V2/3) and opens the Version Manager. Relevant once a map has extra versions. - Grid / Col / Dim — icon + text toggle buttons for Show Grid, Show Collision, and Dim Inactive Layers.
- Theme — sun/moon toggle switch. Thumb left = light mode (☀ visible on the right); thumb right = dark mode (☾ visible on the left). Your choice is remembered across sessions.
- Refresh Layout — available under View then Layout (restores the default panel arrangement).
If the window is too narrow to show every toolbar group at once, the groups that don’t fit collapse into a ”…” (More) button at the right end of the toolbar. Click it to reveal the hidden groups in a dropdown. Widening the window brings them back into the toolbar automatically.
Map Tree (left panel)
The Map Tree shows a hierarchical view of every map in your project. The panel header has a + button that creates a new blank map. You can:
- Double-click a map name to rename it.
- Right-click for a context menu: Open, Rename, Change Tileset, Resize/Shift, Delete.
- Drag and drop maps to reorganize the hierarchy.
Tab Bar
Each open map gets its own tab along the top of the editor area.
- A dot indicator means the map has unsaved changes.
- Italic text means it is a preview tab that auto-closes when you open another map.
- Double-click a preview tab to make it permanent.

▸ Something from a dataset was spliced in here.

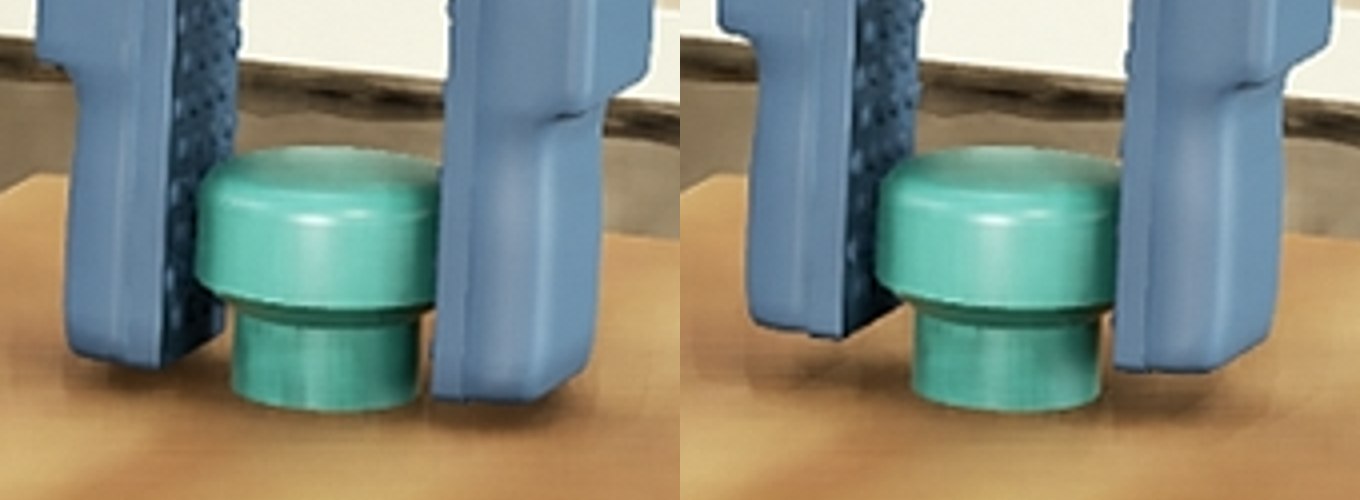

- Click the x button or middle-click a tab to close it.
Status Bar (bottom)
The status bar displays useful context at a glance: cursor coordinates (X, Y), the event name under your cursor, the current tool, brush size, the active layer’s name, zoom level, and whether undo history is available.
On very large or heavy maps it may also show ”⏸ Animations paused (performance)”. When many tiles are visible at once, the editor keeps panning smooth by drawing from a cached image — and pauses autotile/fog animation when rebuilding that cache would take longer than 16ms (~60fps). Zoom back in (so fewer tiles are visible) and animation resumes automatically. (Animations also pause, without the indicator, while a dialog is open or the simulator is running.)
Dockable Panels
Every panel in the editor can be dragged, floated as a separate window, and rearranged to suit your workflow. If you ever want to start fresh, use View → Layout → Refresh Layout to restore the default arrangement. (To just reload the editor while keeping your layout, use Help → Reset App / Ctrl+R.)

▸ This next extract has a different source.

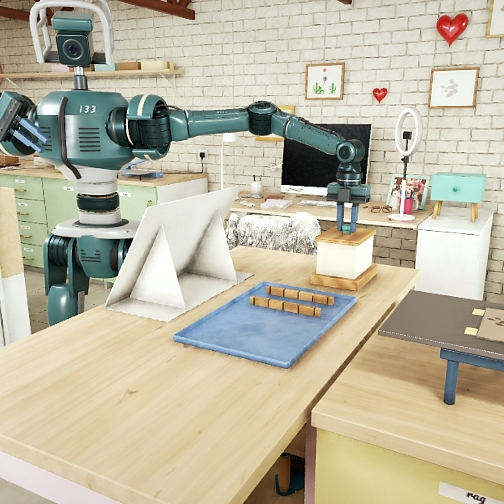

- Detach a panel: right-click a tab or empty header area and pick Detach to floating window. The panel pops out as a draggable, resizable floating window inside the editor.
- Floating windows stay on-screen: if a floating panel is dragged or resized past the editor bounds, it auto-snaps back inside on release.

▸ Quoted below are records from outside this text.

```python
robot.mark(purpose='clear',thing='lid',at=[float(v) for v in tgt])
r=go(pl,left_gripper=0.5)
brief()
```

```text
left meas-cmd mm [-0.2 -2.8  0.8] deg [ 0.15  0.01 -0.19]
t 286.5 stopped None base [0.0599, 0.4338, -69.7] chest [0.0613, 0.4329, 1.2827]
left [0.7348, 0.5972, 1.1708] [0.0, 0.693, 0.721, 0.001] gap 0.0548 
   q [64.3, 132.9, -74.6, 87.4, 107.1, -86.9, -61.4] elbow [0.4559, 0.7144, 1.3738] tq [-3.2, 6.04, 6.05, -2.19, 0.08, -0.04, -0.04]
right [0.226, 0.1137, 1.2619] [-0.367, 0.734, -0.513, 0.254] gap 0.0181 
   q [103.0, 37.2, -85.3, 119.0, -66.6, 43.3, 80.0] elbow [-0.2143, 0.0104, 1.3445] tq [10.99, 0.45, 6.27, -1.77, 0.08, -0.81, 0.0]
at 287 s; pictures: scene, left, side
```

- Reattach: drag the floating window’s tab back onto a dock zone, or close the panel.
- Focus from the menu: View → Panels brings a panel to the front (or reopens it floating if you closed it) — it never closes panels.
Mod panels and layouts
Panels added by mods keep their place in your layout. If a mod is disabled, uninstalled, or reloading, its panel slot stays where you docked it and shows a placeholder (“Panel provided by mod … — not loaded”) until the mod is back; close the placeholder if you don’t want to keep the slot. Exported layout configurations (View → Layout → Export Configuration) also record which mods provided which panels — importing a layout that uses panels from mods you don’t have installed warns you with the list of missing mods and keeps those panels as placeholders. Older exported configurations still import fine.
Minimap
Bottom-right panel. Shows a scaled view of the entire map (all native + extended layers + shadows) with a yellow viewport rectangle. Click or drag to recenter the main canvas.
- Events display: when View → Events is on, events render on the minimap with their active-page graphic (character or tile). Events with no graphic on any page are hidden so the minimap stays clean.